Übersetzt und destilliert ist das Wort zu Weihnachten der PEGIDA: ‚Wir haben jahrelang zu Weihnachten für unser gutes Gewissen nach Afrika Geld gespendet und jede Band Aid-Platte gekauft. Jetzt brauchen wir das Geld jedoch, um damit deutschen Kindern Geschenke unter den Weihnachtsbaum legen zu können. Unser Empathiereservoir ist ebenso leer wie unsere Bankkonten.‘ Es gibt kein richtiges Leben ohne Weihnachten.
Kann man diese Menschen überhaupt ernst nehmen, wenn sie tatsächlich an das glauben, was sie ohne jedes Schamgefühl von sich geben? Sollte man dies überhaupt? Man muss. 15000 gläubige Pilger mit Wahlstatus sind schlechterdings eine gespenstische Macht – Tendenz steigend, Sympathisant_innenzahl unbekannt. Ihr individuelles Erleben der Unruhen der Gegenwart und ihre daraus erwachsende Furcht vor der Ungewissheit der Zukunft mögen legitim sein. Ihre Interpretationen und Handlungsvorschläge sind es nicht – weder juridisch, politisch noch moralisch. Es gibt kein Recht auf Borniertheit – und das zu Recht!

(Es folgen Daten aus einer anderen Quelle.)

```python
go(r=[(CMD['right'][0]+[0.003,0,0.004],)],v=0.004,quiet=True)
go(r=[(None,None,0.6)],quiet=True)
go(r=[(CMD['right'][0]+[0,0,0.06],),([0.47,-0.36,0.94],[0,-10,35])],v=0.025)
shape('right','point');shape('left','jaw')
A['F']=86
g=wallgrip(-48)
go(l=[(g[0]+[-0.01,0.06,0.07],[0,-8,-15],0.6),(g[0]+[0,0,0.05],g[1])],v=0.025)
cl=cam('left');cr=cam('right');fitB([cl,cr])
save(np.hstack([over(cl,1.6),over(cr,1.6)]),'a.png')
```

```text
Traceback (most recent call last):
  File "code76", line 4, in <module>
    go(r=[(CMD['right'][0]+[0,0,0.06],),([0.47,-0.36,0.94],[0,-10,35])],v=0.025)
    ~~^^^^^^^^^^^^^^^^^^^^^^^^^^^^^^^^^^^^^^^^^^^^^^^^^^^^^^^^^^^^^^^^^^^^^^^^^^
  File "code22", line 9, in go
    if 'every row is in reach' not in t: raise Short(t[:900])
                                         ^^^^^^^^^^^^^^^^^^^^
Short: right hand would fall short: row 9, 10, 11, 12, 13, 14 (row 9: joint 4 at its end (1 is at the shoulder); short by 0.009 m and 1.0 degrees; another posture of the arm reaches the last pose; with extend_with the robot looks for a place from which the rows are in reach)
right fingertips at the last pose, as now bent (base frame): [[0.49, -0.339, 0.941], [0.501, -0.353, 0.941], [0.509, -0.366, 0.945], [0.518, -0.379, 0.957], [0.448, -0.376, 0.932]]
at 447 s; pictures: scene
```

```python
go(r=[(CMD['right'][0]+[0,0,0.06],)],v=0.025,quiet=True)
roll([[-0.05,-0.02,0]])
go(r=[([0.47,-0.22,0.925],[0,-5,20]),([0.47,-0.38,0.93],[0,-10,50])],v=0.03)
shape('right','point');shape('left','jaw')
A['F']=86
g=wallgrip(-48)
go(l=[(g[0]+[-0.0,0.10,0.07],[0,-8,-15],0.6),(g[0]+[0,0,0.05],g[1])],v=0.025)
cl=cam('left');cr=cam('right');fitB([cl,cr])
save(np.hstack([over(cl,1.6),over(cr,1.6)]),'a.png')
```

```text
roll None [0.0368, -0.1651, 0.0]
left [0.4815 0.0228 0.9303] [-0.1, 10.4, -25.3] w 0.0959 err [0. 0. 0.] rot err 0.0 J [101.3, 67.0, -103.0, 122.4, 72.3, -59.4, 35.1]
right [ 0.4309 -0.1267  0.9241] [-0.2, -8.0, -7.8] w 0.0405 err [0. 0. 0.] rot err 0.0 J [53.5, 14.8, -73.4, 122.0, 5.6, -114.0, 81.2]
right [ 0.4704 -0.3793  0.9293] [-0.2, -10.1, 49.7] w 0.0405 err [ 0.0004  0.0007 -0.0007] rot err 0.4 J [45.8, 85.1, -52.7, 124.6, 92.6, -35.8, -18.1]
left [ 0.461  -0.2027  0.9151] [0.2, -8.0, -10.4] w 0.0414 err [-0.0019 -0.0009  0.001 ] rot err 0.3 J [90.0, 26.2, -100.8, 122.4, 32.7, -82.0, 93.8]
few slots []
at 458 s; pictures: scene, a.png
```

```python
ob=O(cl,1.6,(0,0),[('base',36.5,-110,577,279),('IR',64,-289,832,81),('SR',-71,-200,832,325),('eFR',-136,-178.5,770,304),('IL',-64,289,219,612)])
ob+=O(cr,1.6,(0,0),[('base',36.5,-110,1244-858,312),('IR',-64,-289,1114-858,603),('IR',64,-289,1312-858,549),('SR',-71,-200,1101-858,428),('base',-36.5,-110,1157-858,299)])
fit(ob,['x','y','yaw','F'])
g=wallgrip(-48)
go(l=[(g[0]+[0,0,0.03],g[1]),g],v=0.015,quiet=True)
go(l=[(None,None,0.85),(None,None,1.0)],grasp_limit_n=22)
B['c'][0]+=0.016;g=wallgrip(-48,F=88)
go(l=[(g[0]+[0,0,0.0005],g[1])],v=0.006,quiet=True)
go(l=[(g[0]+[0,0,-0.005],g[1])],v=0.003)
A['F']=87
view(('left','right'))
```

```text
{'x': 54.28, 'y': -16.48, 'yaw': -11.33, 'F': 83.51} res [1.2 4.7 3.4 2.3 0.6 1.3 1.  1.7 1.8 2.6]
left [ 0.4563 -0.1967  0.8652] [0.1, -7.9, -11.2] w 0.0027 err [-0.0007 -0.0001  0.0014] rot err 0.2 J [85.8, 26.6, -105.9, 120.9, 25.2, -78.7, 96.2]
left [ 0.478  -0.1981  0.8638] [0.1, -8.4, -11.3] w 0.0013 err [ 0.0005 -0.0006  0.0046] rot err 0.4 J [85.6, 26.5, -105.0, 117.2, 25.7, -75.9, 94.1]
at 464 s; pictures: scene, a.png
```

Dass man etwas nicht Ansatzweise verstanden zu haben braucht, um es vehement bekämpfen zu wollen, ist die unausgesprochene Präambel der PEGIDA. Von ihr legen die plump-unreflektierten, unbeholfenen Stellungnahmen der Teilnehmer_innen an den stetig wachsenden Massenaufmärschen ein beredtes Zeugnis ab. Von dieser Präambel dürfen wir uns beruhigt ein Scheibchen abschneiden – wenn auch bitte nur ein sehr kleines!